Kejadian ini berawal ketika korban tidak pulang ke rumah hingga waktu salat Jumat, menyimpangi kebiasaannya. Keterlambatan itu membuat keluarganya cemas dan segera memulai pencarian mandiri.
"Biasanya anak ini sudah pulang saat waktu salat Jumat. Karena tidak kunjung datang, orang tuanya mulai mencari ke tempat-tempat yang biasa ia kunjungi," jelas Kepala Desa Bawangan, Bakhtiar Efendi.
Pencarian awal oleh keluarga segera terfokus pada bantaran sungai di Dusun Ngumpak. Di sana, mereka menemukan sepeda korban terparkir di atas tanggul dekat jembatan. Temuan krusial ini menjadi titik tolak operasi pencarian.
"Yang ditemukan pertama kali hanyalah sepedanya, terparkir di dekat jembatan. Anaknya tidak ada," kata Bakhtiar.
Petunjuk semakin kuat ketika warga melaporkan melihat korban memancing di lokasi tersebut pada pagi hari bersama dua orang teman. Selain itu, dalam penyisiran awal, warga juga menemukan joran pancing milik korban terendam di dalam sungai, tidak jauh dari tempat sepeda ditemukan.
Temuan-temuan ini segera dilaporkan kepada Badan Penanggulangan Bencana Daerah (BPBD) Kabupaten Jombang untuk meminta bantuan pencarian sistematis.
Menerima laporan tersebut, Tim BPBD Jombang langsung diterjunkan ke lokasi. Mereka melakukan penyisiran terpadu dan menyeluruh di area sungai sekitar lokasi terakhir korban terlihat, dengan fokus pada titik-titik yang diindikasikan oleh temuan sepeda dan joran.
"Setelah mendapat laporan, tim kami segera bergerak melakukan penyisiran di lokasi awal korban terlihat. Pencarian kami lakukan secara metodis di area yang diperkirakan," ujar Kepala Pelaksana BPBD Jombang, Wiku Birawa Felipe Dias Quintas.
Setelah beberapa jam beroperasi, upaya pencarian yang terkoordinasi tersebut akhirnya membuahkan hasil. Pada pukul 17.30 WIB, jasad korban berhasil ditemukan.
"Korban berhasil kami temukan di dasar sungai, tepat di bawah jembatan, tidak jauh dari titik awal ia diduga memancing. Tim kami langsung melakukan evakuasi dan membawa korban ke rumah sakit untuk proses lebih lanjut," jelas Wiku.
Dengan ditemukannya korban, proses pencarian yang melibatkan berbagai pihak ini dinyatakan selesai.
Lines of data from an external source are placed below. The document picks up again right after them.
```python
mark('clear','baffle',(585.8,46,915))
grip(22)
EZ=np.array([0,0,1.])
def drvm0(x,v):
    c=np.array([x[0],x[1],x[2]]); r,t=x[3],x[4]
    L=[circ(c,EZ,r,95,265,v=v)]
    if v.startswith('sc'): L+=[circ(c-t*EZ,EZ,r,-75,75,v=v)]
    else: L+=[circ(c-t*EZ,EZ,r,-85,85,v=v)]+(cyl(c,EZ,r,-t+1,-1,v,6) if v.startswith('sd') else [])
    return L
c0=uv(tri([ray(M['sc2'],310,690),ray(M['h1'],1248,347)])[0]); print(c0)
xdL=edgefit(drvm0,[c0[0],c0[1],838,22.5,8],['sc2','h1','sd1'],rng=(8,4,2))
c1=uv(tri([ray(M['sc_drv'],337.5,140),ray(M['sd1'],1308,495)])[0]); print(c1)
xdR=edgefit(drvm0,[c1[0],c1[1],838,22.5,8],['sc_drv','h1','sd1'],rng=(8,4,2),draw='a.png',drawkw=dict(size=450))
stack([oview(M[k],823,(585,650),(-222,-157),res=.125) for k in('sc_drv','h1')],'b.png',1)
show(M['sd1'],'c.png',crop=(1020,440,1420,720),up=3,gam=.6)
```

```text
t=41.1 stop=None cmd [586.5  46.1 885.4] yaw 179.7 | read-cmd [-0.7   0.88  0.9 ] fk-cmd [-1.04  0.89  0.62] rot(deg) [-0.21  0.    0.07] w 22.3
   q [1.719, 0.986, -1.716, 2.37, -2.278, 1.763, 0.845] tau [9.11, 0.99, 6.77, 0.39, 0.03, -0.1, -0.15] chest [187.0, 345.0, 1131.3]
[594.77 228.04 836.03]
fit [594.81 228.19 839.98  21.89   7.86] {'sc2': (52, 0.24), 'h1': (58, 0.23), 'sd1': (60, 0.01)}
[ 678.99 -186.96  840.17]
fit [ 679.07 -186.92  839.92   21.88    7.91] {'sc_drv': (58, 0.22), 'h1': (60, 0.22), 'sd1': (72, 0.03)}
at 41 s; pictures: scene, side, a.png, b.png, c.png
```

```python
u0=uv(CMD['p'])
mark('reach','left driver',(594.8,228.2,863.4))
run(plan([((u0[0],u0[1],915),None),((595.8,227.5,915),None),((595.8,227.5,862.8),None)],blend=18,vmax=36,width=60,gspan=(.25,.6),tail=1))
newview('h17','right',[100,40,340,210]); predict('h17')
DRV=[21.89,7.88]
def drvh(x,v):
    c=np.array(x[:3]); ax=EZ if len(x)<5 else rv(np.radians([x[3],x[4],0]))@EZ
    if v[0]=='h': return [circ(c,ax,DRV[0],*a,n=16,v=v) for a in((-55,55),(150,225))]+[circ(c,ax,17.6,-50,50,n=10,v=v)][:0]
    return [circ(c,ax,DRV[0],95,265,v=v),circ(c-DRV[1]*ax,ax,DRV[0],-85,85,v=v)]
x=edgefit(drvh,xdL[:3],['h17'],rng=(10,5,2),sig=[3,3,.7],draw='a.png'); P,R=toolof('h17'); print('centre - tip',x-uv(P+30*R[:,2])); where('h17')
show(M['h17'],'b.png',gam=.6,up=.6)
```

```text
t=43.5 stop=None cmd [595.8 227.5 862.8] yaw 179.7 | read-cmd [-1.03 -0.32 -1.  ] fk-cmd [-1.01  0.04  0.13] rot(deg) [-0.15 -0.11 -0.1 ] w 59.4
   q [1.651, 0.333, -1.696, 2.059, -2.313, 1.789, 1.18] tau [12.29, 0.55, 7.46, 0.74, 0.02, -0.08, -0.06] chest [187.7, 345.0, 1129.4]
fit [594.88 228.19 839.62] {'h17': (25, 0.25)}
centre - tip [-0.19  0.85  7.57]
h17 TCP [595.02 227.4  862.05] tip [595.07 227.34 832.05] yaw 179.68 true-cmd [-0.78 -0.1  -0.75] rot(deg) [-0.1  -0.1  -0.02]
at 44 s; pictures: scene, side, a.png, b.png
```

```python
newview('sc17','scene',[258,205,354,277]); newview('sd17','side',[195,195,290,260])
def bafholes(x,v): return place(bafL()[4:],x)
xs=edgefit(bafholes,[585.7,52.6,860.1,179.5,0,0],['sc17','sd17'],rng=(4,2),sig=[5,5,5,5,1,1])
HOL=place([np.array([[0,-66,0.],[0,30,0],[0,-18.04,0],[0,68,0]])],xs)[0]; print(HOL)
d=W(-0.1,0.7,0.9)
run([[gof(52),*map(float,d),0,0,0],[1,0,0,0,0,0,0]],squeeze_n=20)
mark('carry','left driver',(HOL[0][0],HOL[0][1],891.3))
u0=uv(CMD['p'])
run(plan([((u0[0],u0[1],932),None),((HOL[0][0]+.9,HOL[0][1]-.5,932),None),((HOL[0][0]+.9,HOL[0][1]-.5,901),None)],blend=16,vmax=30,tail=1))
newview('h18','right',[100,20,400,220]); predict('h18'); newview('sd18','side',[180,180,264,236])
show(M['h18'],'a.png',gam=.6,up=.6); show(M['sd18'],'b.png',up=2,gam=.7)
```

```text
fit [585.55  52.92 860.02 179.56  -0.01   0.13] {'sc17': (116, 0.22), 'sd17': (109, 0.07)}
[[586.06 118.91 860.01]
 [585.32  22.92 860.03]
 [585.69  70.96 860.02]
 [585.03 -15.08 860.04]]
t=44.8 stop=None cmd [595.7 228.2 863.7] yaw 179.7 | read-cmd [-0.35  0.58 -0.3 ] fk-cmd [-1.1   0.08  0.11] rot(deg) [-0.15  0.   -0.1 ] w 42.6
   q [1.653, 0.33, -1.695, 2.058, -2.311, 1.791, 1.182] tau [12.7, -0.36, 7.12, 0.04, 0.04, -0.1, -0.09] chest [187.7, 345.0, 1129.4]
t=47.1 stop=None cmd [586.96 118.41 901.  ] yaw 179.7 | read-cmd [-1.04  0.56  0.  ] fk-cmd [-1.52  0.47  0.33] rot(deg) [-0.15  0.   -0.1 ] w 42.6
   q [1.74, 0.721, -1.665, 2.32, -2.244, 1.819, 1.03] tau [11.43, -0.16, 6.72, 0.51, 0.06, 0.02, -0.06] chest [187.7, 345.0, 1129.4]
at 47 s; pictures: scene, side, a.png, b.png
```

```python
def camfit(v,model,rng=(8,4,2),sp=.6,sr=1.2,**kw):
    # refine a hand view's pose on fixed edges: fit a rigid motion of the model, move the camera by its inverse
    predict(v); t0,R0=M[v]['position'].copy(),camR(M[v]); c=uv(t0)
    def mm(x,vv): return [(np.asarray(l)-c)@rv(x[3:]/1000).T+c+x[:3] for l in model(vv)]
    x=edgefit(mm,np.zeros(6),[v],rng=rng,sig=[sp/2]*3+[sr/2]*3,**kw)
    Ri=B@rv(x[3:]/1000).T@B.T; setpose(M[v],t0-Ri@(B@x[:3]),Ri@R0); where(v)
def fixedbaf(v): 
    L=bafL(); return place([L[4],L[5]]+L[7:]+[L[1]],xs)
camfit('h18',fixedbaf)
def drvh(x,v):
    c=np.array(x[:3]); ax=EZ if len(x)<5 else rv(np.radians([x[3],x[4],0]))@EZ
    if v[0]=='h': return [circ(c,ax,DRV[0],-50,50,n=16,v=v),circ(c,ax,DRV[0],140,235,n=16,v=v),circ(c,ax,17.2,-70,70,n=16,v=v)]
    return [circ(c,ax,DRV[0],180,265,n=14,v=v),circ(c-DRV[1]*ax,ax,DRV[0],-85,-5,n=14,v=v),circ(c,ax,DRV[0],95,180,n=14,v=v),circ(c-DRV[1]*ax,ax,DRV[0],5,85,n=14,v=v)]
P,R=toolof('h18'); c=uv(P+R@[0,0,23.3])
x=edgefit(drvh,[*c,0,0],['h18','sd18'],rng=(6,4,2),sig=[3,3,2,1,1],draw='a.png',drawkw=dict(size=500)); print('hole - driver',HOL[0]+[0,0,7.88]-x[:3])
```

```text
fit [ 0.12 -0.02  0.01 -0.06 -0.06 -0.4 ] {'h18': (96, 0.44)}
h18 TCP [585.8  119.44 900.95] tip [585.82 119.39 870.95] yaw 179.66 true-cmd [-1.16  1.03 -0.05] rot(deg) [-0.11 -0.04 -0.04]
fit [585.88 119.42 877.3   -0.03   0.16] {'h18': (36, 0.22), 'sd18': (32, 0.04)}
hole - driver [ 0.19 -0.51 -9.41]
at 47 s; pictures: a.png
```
Pihak desa dan BPBD kembali mengimbau masyarakat, terutama orang tua dan anak-anak, untuk meningkatkan kewaspadaan dan selalu memastikan pengawasan orang dewasa dalam setiap aktivitas di dekat perairan yang berpotensi bahaya. (*)
Editor : Rizqi Ardian
What's Your Reaction?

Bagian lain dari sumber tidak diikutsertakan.